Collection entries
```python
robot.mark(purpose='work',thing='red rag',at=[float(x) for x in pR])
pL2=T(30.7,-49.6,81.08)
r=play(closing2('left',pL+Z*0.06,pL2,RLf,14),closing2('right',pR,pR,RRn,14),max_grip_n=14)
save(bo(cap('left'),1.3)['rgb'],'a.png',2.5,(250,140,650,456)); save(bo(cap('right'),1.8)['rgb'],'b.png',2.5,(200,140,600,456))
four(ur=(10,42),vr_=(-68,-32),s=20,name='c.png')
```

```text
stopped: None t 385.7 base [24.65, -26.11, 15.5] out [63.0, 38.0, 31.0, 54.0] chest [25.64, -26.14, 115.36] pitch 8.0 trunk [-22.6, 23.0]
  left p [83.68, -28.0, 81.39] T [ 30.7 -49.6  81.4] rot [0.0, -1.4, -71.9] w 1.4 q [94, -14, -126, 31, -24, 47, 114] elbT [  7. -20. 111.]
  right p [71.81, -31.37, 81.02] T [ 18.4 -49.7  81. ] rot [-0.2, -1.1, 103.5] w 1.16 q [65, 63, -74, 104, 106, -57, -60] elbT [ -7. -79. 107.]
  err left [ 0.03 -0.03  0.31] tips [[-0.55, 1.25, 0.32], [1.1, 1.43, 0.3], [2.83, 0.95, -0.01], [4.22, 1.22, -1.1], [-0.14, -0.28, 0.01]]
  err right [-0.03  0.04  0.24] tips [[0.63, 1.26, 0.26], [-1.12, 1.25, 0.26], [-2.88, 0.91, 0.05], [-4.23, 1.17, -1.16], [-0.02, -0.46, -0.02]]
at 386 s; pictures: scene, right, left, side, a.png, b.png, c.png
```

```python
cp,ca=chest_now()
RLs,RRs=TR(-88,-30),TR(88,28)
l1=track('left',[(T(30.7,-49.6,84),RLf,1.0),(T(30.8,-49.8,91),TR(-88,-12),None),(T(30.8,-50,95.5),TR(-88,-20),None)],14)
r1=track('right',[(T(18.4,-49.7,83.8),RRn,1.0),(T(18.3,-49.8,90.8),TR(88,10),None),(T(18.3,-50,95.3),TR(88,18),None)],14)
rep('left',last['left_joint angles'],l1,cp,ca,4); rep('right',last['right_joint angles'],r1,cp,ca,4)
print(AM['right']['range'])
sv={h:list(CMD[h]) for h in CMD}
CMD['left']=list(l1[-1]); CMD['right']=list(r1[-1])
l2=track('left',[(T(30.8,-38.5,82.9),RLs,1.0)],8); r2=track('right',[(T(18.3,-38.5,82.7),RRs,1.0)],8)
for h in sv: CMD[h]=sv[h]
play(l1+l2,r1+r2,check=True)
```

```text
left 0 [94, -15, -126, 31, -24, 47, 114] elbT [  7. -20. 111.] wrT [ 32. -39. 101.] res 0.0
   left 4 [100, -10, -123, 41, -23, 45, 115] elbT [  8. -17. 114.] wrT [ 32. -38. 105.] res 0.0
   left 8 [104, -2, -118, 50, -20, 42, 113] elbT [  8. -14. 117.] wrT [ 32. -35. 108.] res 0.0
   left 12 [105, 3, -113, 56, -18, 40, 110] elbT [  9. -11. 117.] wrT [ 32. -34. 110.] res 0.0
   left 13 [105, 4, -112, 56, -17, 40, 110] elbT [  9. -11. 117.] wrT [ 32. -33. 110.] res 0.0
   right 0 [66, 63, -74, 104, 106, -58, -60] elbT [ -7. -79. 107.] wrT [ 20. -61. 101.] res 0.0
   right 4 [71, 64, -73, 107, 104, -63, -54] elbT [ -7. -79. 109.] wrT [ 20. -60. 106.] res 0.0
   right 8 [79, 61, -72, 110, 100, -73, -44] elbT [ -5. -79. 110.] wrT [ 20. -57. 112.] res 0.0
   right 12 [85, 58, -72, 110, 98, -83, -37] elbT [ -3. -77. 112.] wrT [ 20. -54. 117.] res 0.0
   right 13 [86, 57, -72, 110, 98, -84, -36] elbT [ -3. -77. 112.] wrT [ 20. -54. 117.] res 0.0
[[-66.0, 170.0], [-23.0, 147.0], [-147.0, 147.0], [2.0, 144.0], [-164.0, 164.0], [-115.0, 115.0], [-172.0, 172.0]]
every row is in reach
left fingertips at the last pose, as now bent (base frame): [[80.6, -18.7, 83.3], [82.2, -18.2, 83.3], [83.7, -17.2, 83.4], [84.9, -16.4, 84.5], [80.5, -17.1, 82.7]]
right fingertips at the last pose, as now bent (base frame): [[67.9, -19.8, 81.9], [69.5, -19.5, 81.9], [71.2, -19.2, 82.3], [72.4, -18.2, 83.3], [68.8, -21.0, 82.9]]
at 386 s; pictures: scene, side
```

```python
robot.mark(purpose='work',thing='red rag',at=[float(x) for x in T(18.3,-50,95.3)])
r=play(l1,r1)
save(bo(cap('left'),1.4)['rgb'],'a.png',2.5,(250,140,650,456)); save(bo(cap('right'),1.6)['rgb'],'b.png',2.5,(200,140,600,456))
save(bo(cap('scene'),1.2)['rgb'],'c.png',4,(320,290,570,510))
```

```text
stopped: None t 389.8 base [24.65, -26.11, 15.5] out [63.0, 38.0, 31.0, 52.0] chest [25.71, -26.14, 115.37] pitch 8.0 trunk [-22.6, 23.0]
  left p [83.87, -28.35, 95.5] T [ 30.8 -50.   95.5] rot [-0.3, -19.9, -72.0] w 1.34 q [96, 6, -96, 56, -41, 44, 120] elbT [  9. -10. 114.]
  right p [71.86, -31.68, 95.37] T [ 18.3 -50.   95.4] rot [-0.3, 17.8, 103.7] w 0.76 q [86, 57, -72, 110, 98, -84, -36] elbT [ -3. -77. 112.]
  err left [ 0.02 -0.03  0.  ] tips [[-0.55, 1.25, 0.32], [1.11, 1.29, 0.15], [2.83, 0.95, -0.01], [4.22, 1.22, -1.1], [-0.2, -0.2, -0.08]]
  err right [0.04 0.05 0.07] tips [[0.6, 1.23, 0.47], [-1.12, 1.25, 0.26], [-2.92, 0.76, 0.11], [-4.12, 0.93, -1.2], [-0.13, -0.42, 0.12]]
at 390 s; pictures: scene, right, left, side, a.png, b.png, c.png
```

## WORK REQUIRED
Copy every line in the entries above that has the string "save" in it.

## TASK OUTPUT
save(bo(cap('left'),1.3)['rgb'],'a.png',2.5,(250,140,650,456)); save(bo(cap('right'),1.8)['rgb'],'b.png',2.5,(200,140,600,456))
save(bo(cap('left'),1.4)['rgb'],'a.png',2.5,(250,140,650,456)); save(bo(cap('right'),1.6)['rgb'],'b.png',2.5,(200,140,600,456))
save(bo(cap('scene'),1.2)['rgb'],'c.png',4,(320,290,570,510))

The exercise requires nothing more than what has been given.